MR PAULING:   I appreciate that.  Yes, the question that arises and the case I was to take your Honour to is the fourth in the series is, in fact, Bruton v London and Quadrant Housing Trust [2000] 1 AC 406 and it is a speech of Lord Hoffmann in that case, where he comes to, at page 413 at the bottom, to discuss two things that are particularly relevant and pertinent to the issues here.

As your Honours are aware, in the Northern Territory, as in Queensland pastoral leases, there are reservations in favour of Aboriginal inhabitants, and that entitles them to come onto the land to gather things for subsistence or ceremonial purposes or, in some quaint phrases, “to construct whirlies” as they were hitherto used to do.  In other words, to share possession of the land with the pastoralists.

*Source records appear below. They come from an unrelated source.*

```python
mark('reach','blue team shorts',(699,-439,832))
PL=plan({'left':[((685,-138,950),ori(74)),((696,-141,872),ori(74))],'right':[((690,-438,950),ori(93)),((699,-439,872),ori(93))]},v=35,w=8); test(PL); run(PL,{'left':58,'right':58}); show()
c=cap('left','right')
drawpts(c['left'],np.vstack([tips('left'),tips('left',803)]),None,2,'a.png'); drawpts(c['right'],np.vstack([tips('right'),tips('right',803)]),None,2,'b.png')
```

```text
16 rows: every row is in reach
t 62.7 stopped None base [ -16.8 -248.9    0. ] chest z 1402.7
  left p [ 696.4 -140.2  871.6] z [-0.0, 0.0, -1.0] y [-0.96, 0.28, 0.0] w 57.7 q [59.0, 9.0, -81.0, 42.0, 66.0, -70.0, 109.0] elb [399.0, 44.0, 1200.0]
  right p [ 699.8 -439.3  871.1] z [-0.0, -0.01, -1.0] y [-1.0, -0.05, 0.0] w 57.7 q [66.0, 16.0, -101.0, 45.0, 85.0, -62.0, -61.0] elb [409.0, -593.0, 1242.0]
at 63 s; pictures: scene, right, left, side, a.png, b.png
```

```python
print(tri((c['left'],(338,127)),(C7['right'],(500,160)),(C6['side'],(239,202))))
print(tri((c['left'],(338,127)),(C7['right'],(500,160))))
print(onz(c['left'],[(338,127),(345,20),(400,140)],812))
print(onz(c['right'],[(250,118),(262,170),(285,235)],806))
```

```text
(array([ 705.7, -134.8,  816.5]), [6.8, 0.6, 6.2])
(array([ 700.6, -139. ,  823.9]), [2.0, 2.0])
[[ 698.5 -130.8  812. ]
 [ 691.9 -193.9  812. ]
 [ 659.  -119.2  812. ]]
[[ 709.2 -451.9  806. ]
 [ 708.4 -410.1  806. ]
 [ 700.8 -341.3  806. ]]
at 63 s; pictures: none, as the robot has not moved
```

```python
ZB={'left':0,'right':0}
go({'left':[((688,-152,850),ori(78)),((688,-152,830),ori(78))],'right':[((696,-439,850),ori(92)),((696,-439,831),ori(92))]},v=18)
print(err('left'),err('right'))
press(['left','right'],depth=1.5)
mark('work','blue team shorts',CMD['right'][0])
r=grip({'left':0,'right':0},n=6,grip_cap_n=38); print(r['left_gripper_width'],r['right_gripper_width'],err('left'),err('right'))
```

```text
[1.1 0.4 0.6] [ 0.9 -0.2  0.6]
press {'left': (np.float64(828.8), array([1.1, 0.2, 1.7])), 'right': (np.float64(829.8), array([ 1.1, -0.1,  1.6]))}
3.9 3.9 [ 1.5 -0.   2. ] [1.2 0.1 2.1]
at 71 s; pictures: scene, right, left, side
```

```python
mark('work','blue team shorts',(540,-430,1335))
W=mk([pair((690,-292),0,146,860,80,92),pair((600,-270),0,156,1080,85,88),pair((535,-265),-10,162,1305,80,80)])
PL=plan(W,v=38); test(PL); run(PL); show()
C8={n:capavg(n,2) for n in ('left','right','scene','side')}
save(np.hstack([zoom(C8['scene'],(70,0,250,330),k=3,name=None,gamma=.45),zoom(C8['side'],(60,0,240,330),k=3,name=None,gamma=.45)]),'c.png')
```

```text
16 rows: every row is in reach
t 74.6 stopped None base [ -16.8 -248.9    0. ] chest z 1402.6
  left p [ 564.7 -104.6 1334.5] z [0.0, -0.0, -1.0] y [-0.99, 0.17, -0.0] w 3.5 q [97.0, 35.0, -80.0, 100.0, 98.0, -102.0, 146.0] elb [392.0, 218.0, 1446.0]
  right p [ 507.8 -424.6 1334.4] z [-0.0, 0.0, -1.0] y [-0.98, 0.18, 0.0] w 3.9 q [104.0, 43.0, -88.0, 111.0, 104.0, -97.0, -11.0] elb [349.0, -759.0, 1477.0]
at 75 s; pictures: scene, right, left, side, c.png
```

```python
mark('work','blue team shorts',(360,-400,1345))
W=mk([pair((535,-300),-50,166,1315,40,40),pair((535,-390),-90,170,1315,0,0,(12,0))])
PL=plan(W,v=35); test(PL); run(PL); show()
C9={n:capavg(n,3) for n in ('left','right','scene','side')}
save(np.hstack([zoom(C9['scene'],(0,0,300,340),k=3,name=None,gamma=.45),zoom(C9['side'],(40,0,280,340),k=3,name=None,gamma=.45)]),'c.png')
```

McHUGH J:   But it is not a question of sharing possession, is it?  That is the difference between possession and occupation.  Possession is exclusive, when one person can claim possession as distinct from entry or occupation to an area of land to the exclusion of any other person at that time.

MR PAULING:   Well, that is why I wanted to bring your Honours to Lord Hoffmann’s speech on the very point, because at 413 he says: 

In this case, it seems to me that the agreement, construed against the relevant background, plainly gave Mr Bruton a right to exclusive possession.  There is nothing to suggest that he was to share possession with the trust, the council or anyone else.  The trust did not retain such control over the premises as was inconsistent with Mr Bruton having exclusive possession, as was the case in Westminster City Council v Clarke [1992] 2 AC 288. The only rights which it reserved were for itself and the council to enter at certain times and for limited purposes. As Lord Templeman said in Street v Mountford [1985] AC 809, 818, such an express reservation “only serves to emphasise the fact that the grantee is entitled to exclusive possession and is a tenant.” Nor was there any other relationship between the parties to which Mr Bruton’s exclusive possession could be referable.

Your Honour, the situation with the Northern Territory pastoral leases, but not with Western District leases, is it is express in the document that it is anticipated – and Justice Toohey, in the case that has been often mentioned today, referred to the fact that there may be shared possession.  That is the distinction we seek to draw here, by saying, yes, there are cases in Australia where, if we bring forward to this Court, let us say, on a strike‑out application – somebody makes an application in respect of a Northern Territory pastoral lease – were we to bring a strike-out application saying, “You have to strike this out; we have a prior exclusive possession act”, the answer would be ‑ ‑ ‑

McHUGH J:   But I do not understand this notion of shared possession.  You can have joint possession.  I do not understand how you can have shared possession at common law. 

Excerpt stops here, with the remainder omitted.